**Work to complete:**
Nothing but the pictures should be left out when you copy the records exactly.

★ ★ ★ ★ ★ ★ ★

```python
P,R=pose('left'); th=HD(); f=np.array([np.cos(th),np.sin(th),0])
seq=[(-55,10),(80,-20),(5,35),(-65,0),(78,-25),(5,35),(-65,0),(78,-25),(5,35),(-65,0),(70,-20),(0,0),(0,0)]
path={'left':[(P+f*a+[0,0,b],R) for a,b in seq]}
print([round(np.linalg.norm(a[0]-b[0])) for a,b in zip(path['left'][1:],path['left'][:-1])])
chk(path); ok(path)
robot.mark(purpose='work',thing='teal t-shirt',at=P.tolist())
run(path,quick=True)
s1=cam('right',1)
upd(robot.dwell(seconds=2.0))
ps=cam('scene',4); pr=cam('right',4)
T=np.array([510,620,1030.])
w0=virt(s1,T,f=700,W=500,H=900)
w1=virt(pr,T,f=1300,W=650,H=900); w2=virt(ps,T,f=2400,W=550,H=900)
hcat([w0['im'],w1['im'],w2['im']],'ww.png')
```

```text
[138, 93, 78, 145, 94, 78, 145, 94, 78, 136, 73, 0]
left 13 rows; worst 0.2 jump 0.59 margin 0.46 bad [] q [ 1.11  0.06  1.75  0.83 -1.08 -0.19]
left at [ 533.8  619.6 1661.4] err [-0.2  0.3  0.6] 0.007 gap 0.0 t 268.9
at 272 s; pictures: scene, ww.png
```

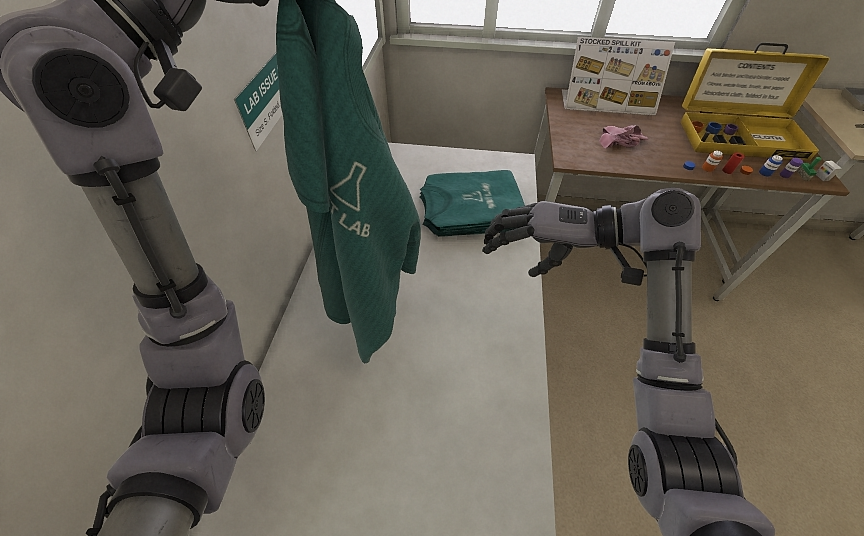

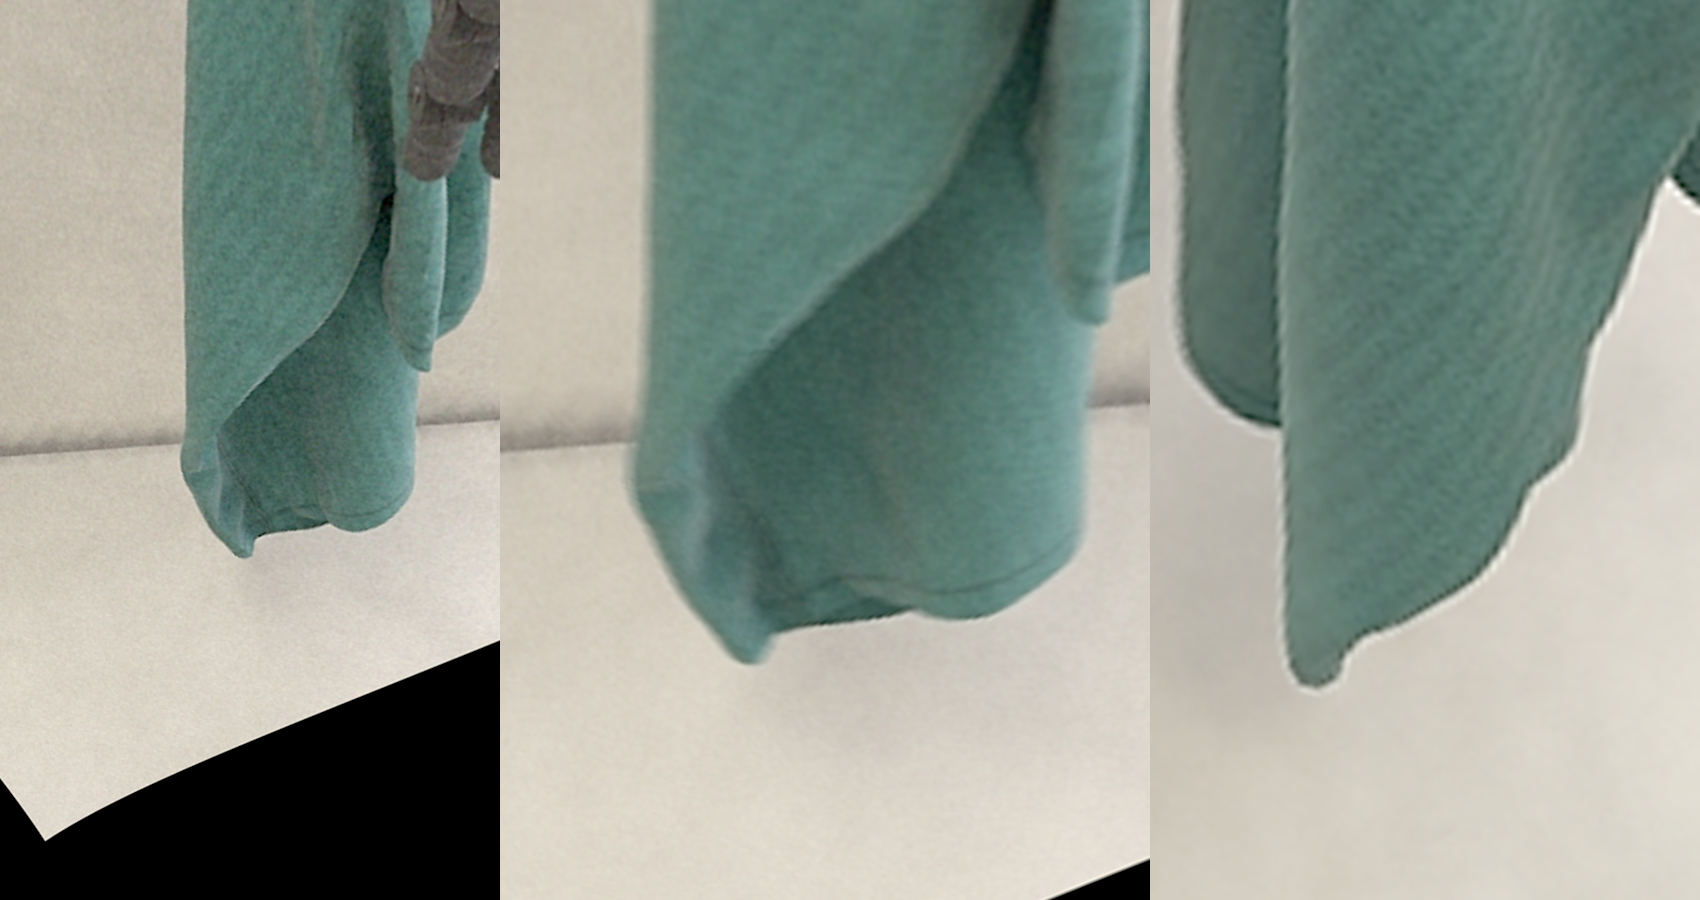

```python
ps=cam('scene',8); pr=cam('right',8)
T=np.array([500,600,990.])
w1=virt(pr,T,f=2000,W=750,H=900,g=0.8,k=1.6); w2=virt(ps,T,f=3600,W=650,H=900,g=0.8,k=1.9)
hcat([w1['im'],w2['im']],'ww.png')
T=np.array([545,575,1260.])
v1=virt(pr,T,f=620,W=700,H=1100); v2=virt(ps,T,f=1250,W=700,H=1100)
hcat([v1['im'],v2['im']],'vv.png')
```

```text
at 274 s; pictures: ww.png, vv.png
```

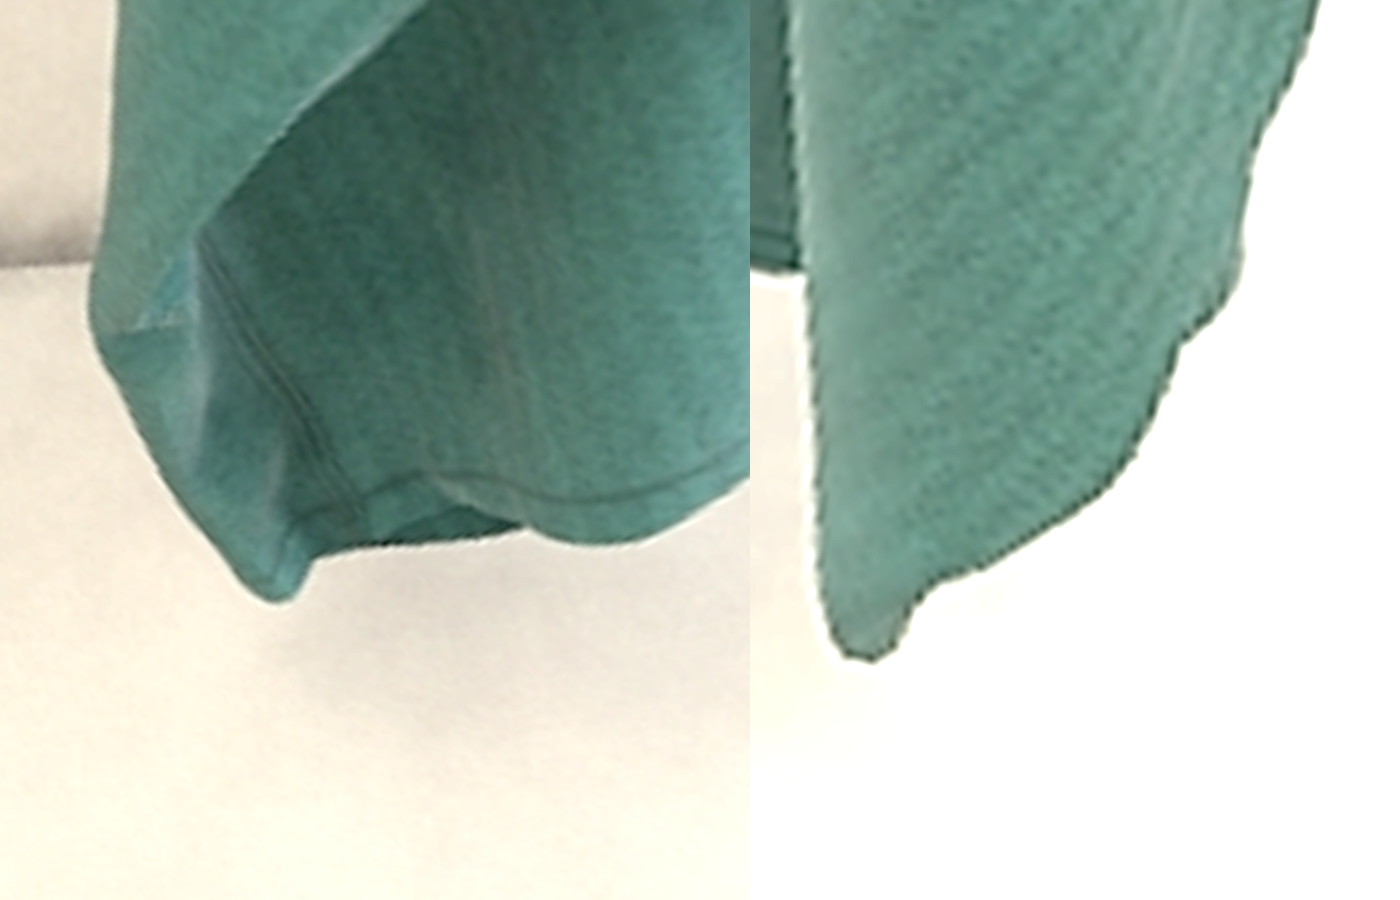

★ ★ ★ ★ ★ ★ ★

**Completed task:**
```python
P,R=pose('left'); th=HD(); f=np.array([np.cos(th),np.sin(th),0])
seq=[(-55,10),(80,-20),(5,35),(-65,0),(78,-25),(5,35),(-65,0),(78,-25),(5,35),(-65,0),(70,-20),(0,0),(0,0)]
path={'left':[(P+f*a+[0,0,b],R) for a,b in seq]}
print([round(np.linalg.norm(a[0]-b[0])) for a,b in zip(path['left'][1:],path['left'][:-1])])
chk(path); ok(path)
robot.mark(purpose='work',thing='teal t-shirt',at=P.tolist())
run(path,quick=True)
s1=cam('right',1)
upd(robot.dwell(seconds=2.0))
ps=cam('scene',4); pr=cam('right',4)
T=np.array([510,620,1030.])
w0=virt(s1,T,f=700,W=500,H=900)
w1=virt(pr,T,f=1300,W=650,H=900); w2=virt(ps,T,f=2400,W=550,H=900)
hcat([w0['im'],w1['im'],w2['im']],'ww.png')
```

```text
[138, 93, 78, 145, 94, 78, 145, 94, 78, 136, 73, 0]
left 13 rows; worst 0.2 jump 0.59 margin 0.46 bad [] q [ 1.11  0.06  1.75  0.83 -1.08 -0.19]
left at [ 533.8  619.6 1661.4] err [-0.2  0.3  0.6] 0.007 gap 0.0 t 268.9
at 272 s; pictures: scene, ww.png
```



```python
ps=cam('scene',8); pr=cam('right',8)
T=np.array([500,600,990.])
w1=virt(pr,T,f=2000,W=750,H=900,g=0.8,k=1.6); w2=virt(ps,T,f=3600,W=650,H=900,g=0.8,k=1.9)
hcat([w1['im'],w2['im']],'ww.png')
T=np.array([545,575,1260.])
v1=virt(pr,T,f=620,W=700,H=1100); v2=virt(ps,T,f=1250,W=700,H=1100)
hcat([v1['im'],v2['im']],'vv.png')
```

```text
at 274 s; pictures: ww.png, vv.png
```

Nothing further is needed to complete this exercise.